Teddy Okou

Personal information
- Full name: Teddy Léo Junior Okou
- Date of birth: 15 May 1998 (age 28)
- Place of birth: Paris, France
- Height: 1.66 m (5 ft 5 in)
- Position: Winger

Team information
- Current team: Al-Riyadh
- Number: 10

Youth career
- 2007–2009: USA Clichy
- 2009–2010: Red Star
- 2010–2011: US Ivry
- 2011–2012: Le Havre AC
- 2012–2013: US Créteil-Lusitanos
- 2013–2015: Le Havre AC

Senior career*
- Years: Team / Apps / (Gls)
- 2015–2018: Le Havre II / 51 / (1)
- 2017: Le Havre / 0 / (0)
- 2018–2020: Lille II / 30 / (9)
- 2019–2020: → Créteil II (loan) / 2 / (0)
- 2019–2020: → Créteil (loan) / 9 / (0)
- 2020–2022: Boulogne / 35 / (3)
- 2021: Boulogne II / 1 / (0)
- 2022–2023: Stade Lausanne / 48 / (22)
- 2023–2025: Luzern / 28 / (3)
- 2024–2025: → Lausanne-Sport (loan) / 37 / (7)
- 2025-: Al-Riyadh / 36 / (4)

International career
- 2014: France U17 / 2 / (0)

= Teddy Okou =

Swiss footballer (born 1998)

Teddy Léo Junior Okou (born 15 May 1998) is a French professional footballer who plays as a winger for Saudi Pro League club Al-Riyadh.

==Club career==
Okou is a youth product of the French clubs USA Clichy, Red Star, Ivry, Le Havre and Creteil. He began his senior career with the reserves of Le Havre in the Championnat National 3 in 2015. He made his professional debut with the senior Le Havre team in a 4–4 (5–4) Coupe de la Ligue penalty shootout win over Nîmes on 8 August 2017, assisting his side's fourth goal. On 15 July 2018, he signed his first professional contract with Lille where he was originally assigned to their reserves. His stay with Lille was cut short after an injury kept him out for seven months. On 24 July 2019, he moved on loan to the Championnat National side Creteil, in a year where he suffered from athletic pubalgia. On 8 October 2020, he moved to Boulogne, also in the Championnat National on a two-year contract.

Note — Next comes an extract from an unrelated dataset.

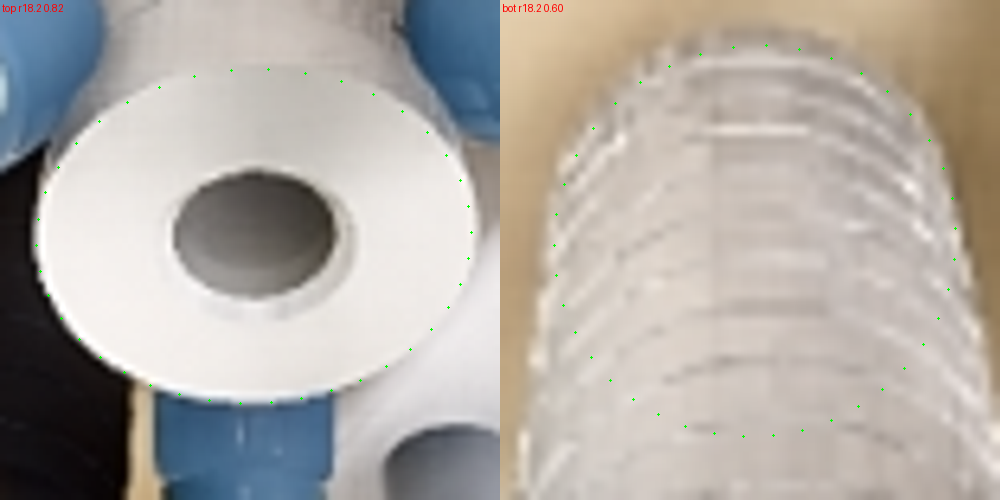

On 8 January 2022, Okou moved to the Swiss Challenge League club Stade Lausanne Ouchy. In his second season with Stade Lausanne Ouchy, he had 19 goals and 8 assists and was top scorer in a season that saw the club achieve promotion.

After stints at Swiss clubs Luzern and Lausanne-Sport, he joined Saudi Pro League club Al-Riyadh.

==International career==
Okou holds both French and Ivorian nationalities. He is a youth international for France, having played for the France U17s in 2014.